Open mquan opened 12 years ago
Do you have code reloading turned on?
I don't know what that feature is, so I assume no. I just use it the way the doc instructs:
parser = Less::Parser.new tree = parser.parse("/* my less code */") #this here causes leakage css = tree.to_css
There are a couple things that it could be
Remember that you have a completely separate virtual machine living inside your ruby process. By default, the V8 interpreter will not even start garbage collecting javascript objects until it has allocated something like 256MB of memory. This can be magnified if those js objects reference ruby objects.
Do you see your usage grow or does it plateau after a certain point?
On Feb 16, 2012, at 1:44 PM, Quan Nguyen wrote:
I don't know what that feature is, so I assume no. I just use it the way the doc instructs:
parser = Less::Parser.new tree = parser.parse("/* my less code */") #this here causes leakage css = tree.to_css
Reply to this email directly or view it on GitHub: https://github.com/cowboyd/less.rb/issues/20#issuecomment-4007876
Without the parse method, the oink log reach constant memory usage very quickly. When it's used, the memory usage keeps rising at very predictable rate. The leakage is about 300k per call on fairly large LESS code.
On Feb 16, 2012, at 9:02 PM, Quan Nguyen wrote:
Without the parse method, the oink log reach constant memory usage very quickly. When it's used, the memory usage keeps rising at very predictable rate. The leakage is about 300k per call on fairly large LESS code.
What is the highest bound you've seen it reach?
I deployed my app on a heroku dyno, which has 522Mb. The app has about 250Mb when started and memory is maxed out very quickly. I have to restart the app every 30mins or so.

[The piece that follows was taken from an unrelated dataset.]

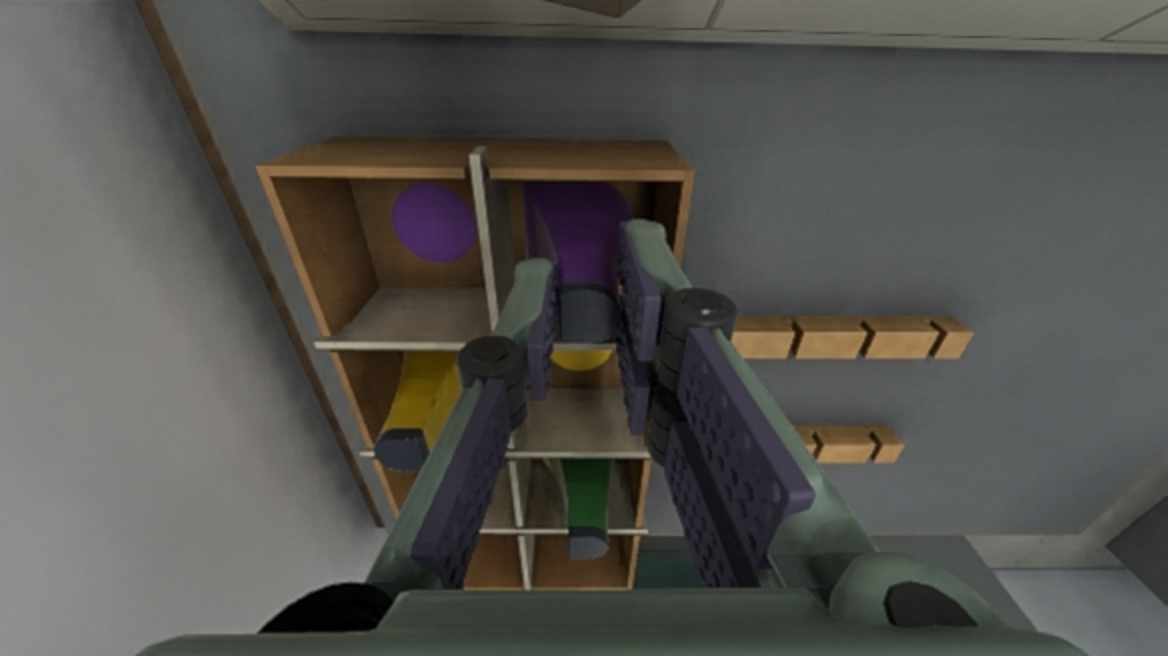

Just curious if there is an update or any further suggestions to this, I'm observing the same behavior that @mquan reported with respect to memory growth.
@mbuckbee I ditched this and just compile less client side, not sure if this fits your problem
@mquan it is an approach I'm considering. Also, I assume that this was for Lavish (which I added as item number 212 over here: http://www.bootstraphero.com/the-big-badass-list-of-twitter-bootstrap-resources)

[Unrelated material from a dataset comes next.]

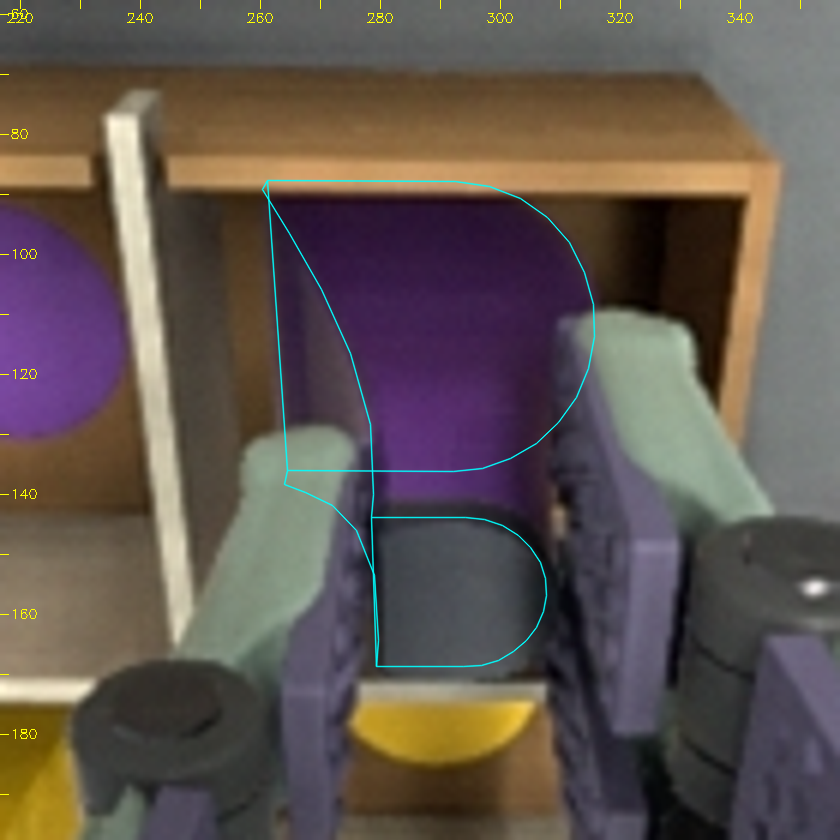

I get this memory leak also, and there seems to be no limit to the amount it gobbles up, i have 16GB and took it all in about 4 hours of working on the less files in my rails app.
After restarting rails it drops the memory its using fine, and all is nice and fast again.

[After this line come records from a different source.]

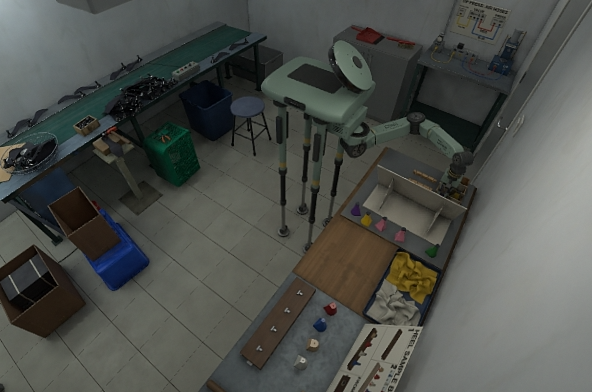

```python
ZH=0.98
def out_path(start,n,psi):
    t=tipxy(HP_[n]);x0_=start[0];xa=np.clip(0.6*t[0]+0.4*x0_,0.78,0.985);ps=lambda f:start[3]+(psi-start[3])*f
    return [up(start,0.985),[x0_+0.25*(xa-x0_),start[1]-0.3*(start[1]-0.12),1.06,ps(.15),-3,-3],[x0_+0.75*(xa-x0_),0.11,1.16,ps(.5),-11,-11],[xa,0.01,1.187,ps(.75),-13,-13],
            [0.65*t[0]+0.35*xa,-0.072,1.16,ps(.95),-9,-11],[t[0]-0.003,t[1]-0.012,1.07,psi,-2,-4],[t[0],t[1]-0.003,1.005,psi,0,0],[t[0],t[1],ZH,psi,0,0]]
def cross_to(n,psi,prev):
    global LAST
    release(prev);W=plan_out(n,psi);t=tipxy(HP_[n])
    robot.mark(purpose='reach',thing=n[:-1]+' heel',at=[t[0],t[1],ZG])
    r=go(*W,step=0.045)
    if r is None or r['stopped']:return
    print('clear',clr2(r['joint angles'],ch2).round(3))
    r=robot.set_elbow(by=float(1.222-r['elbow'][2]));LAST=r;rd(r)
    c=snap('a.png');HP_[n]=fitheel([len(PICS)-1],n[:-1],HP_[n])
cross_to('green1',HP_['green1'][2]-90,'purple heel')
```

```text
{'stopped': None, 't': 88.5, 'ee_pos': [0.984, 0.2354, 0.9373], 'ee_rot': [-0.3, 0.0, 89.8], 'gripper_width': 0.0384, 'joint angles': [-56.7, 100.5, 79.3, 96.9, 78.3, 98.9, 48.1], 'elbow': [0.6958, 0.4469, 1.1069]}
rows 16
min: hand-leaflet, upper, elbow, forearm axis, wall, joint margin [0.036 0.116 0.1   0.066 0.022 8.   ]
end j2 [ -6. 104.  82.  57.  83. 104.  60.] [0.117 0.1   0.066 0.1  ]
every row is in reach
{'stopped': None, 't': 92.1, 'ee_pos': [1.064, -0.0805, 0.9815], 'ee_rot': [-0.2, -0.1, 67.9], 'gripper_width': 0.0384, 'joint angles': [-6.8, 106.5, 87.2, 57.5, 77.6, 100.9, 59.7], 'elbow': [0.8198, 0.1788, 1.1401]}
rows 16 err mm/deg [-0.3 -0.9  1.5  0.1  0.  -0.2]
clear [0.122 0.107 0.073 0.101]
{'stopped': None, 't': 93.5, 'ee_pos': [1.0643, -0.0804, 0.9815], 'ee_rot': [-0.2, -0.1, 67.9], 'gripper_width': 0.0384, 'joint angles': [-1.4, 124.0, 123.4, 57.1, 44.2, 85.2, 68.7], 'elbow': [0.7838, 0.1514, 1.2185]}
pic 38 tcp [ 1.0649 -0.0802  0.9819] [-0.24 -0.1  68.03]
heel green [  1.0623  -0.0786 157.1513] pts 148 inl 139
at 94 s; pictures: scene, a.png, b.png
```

If i can give anyone any useful information please let me know what would help.
I am sure a bunch of people are experiencing this and not realising what it is.
Many thanks
You have a couple of options 1) make sure you are using the latest version of therubyracer (currently 0.11.4) 2) set V8 resource constraints before using parsing your less files
thanks cowboyd
I have updated to the latest rubyracer and added the following as a initialiser in rails
constraints = V8::C::ResourceConstraints.new constraints.set_max_young_space_size 64 * 1024 * 1024 # 64M constraints.set_max_old_space_size 64 * 1024 * 1024 # 64M constraints.set_max_executable_size 16 * 1024 * 1024 # 16M V8::C::SetResourceConstraints(constraints)
the issue is still there, if i update a less file and refresh the browser (development env) then i get a bump in memory on the rails process of about 90mb per refresh.
As i am updating css in less and refreshing often this is a major issue very quickly.
Any help much appreciated.
I have a rails app that dynamically compiles less to css based on user inputs and have noticed significant memory leakage that crashes the app after running for about 30 minutes. Using the oink gem, I was able to pinpoint the cause, which is the parse method that creates the Less::Tree. The memory leak occurs even before calling to_css
It seems like something isn't deallocated properly and I just wonder if there's any hook for me to manually destroy everything created by the parse method.